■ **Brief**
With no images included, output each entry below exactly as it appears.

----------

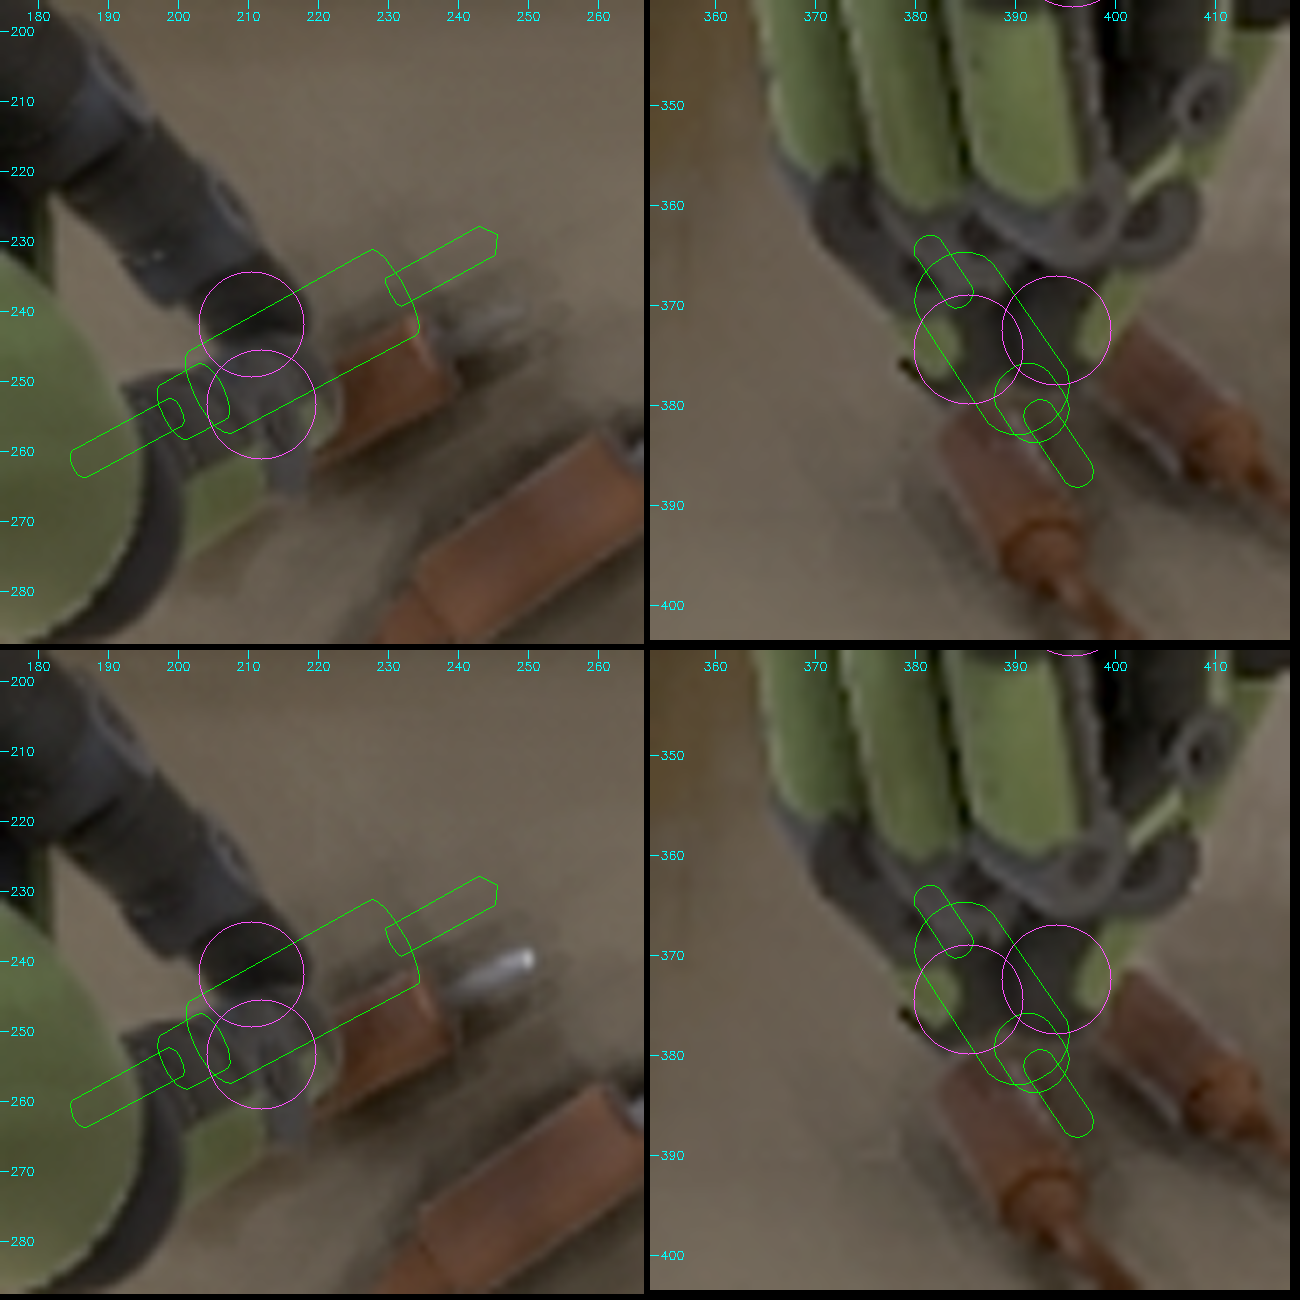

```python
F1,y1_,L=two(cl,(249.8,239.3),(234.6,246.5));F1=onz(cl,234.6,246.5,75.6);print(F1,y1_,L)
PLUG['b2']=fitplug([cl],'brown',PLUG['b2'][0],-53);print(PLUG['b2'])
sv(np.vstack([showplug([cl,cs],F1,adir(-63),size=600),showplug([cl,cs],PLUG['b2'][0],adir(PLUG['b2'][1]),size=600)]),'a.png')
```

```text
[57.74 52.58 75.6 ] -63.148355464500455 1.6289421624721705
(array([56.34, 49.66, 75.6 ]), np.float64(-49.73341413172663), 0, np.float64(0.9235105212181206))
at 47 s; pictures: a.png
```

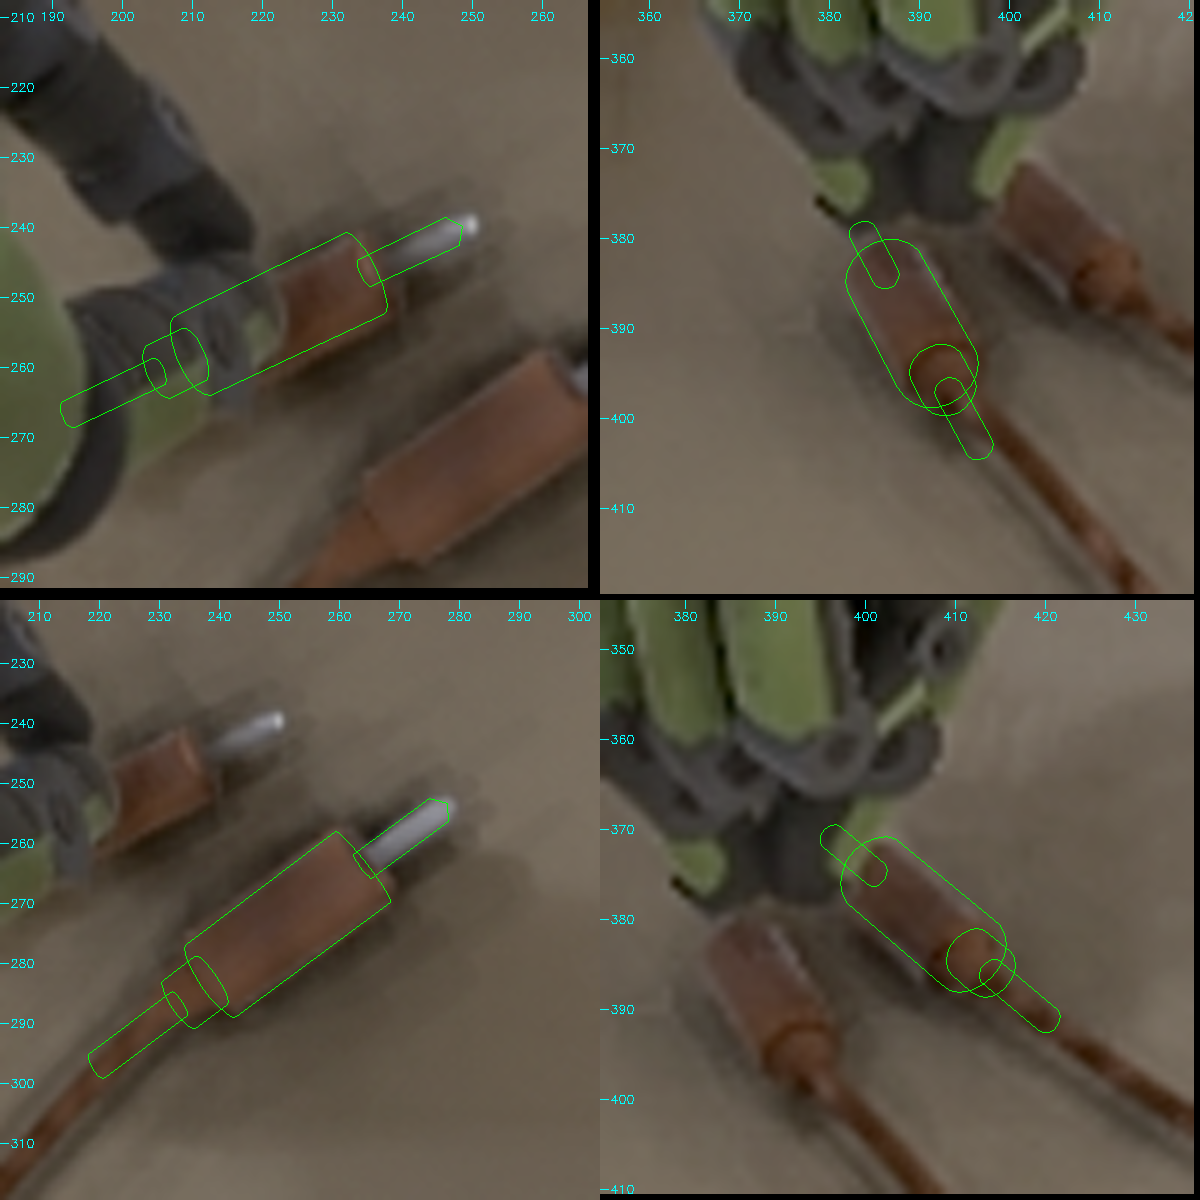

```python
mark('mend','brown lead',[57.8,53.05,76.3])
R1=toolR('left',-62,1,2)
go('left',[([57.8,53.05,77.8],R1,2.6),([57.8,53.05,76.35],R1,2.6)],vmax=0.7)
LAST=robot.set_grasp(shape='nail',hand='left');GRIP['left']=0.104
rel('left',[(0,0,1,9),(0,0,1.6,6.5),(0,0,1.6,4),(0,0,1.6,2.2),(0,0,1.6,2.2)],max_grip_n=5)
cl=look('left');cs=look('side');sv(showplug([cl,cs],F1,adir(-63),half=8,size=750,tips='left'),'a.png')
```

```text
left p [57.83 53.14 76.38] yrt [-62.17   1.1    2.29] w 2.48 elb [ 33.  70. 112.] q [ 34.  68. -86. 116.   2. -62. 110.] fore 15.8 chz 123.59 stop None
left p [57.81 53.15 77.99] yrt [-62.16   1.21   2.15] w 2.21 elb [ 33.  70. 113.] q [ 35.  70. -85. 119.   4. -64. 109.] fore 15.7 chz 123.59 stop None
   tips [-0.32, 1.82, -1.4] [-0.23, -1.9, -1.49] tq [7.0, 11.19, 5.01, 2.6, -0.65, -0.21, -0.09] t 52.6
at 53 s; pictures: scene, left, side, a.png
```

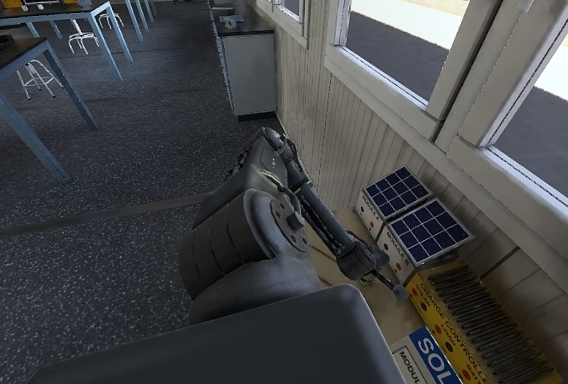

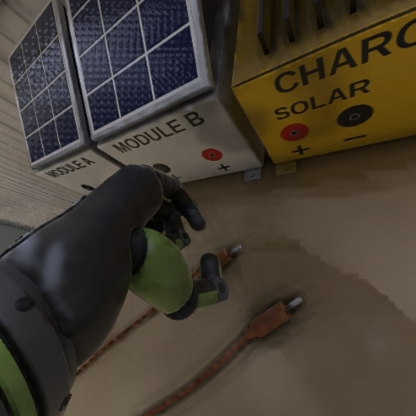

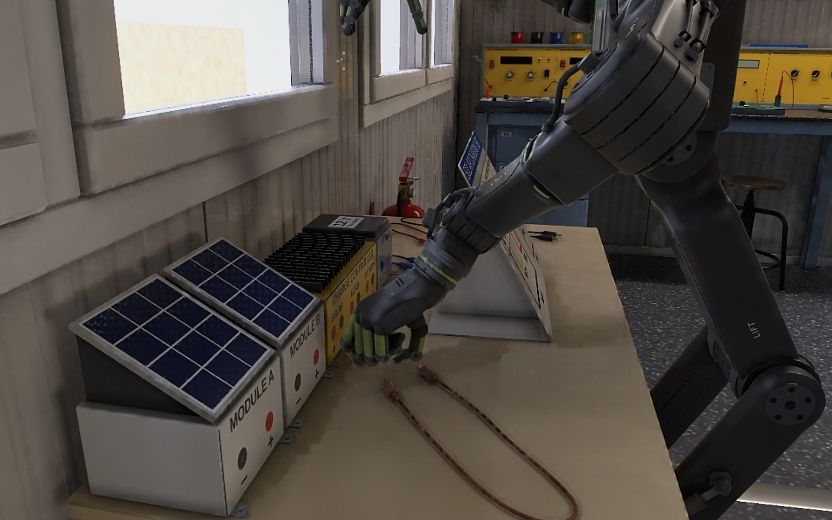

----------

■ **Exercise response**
```python
F1,y1_,L=two(cl,(249.8,239.3),(234.6,246.5));F1=onz(cl,234.6,246.5,75.6);print(F1,y1_,L)
PLUG['b2']=fitplug([cl],'brown',PLUG['b2'][0],-53);print(PLUG['b2'])
sv(np.vstack([showplug([cl,cs],F1,adir(-63),size=600),showplug([cl,cs],PLUG['b2'][0],adir(PLUG['b2'][1]),size=600)]),'a.png')
```

```text
[57.74 52.58 75.6 ] -63.148355464500455 1.6289421624721705
(array([56.34, 49.66, 75.6 ]), np.float64(-49.73341413172663), 0, np.float64(0.9235105212181206))
at 47 s; pictures: a.png
```


```python
mark('mend','brown lead',[57.8,53.05,76.3])
R1=toolR('left',-62,1,2)
go('left',[([57.8,53.05,77.8],R1,2.6),([57.8,53.05,76.35],R1,2.6)],vmax=0.7)
LAST=robot.set_grasp(shape='nail',hand='left');GRIP['left']=0.104
rel('left',[(0,0,1,9),(0,0,1.6,6.5),(0,0,1.6,4),(0,0,1.6,2.2),(0,0,1.6,2.2)],max_grip_n=5)
cl=look('left');cs=look('side');sv(showplug([cl,cs],F1,adir(-63),half=8,size=750,tips='left'),'a.png')
```

```text
left p [57.83 53.14 76.38] yrt [-62.17   1.1    2.29] w 2.48 elb [ 33.  70. 112.] q [ 34.  68. -86. 116.   2. -62. 110.] fore 15.8 chz 123.59 stop None
left p [57.81 53.15 77.99] yrt [-62.16   1.21   2.15] w 2.21 elb [ 33.  70. 113.] q [ 35.  70. -85. 119.   4. -64. 109.] fore 15.7 chz 123.59 stop None
   tips [-0.32, 1.82, -1.4] [-0.23, -1.9, -1.49] tq [7.0, 11.19, 5.01, 2.6, -0.65, -0.21, -0.09] t 52.6
at 53 s; pictures: scene, left, side, a.png
```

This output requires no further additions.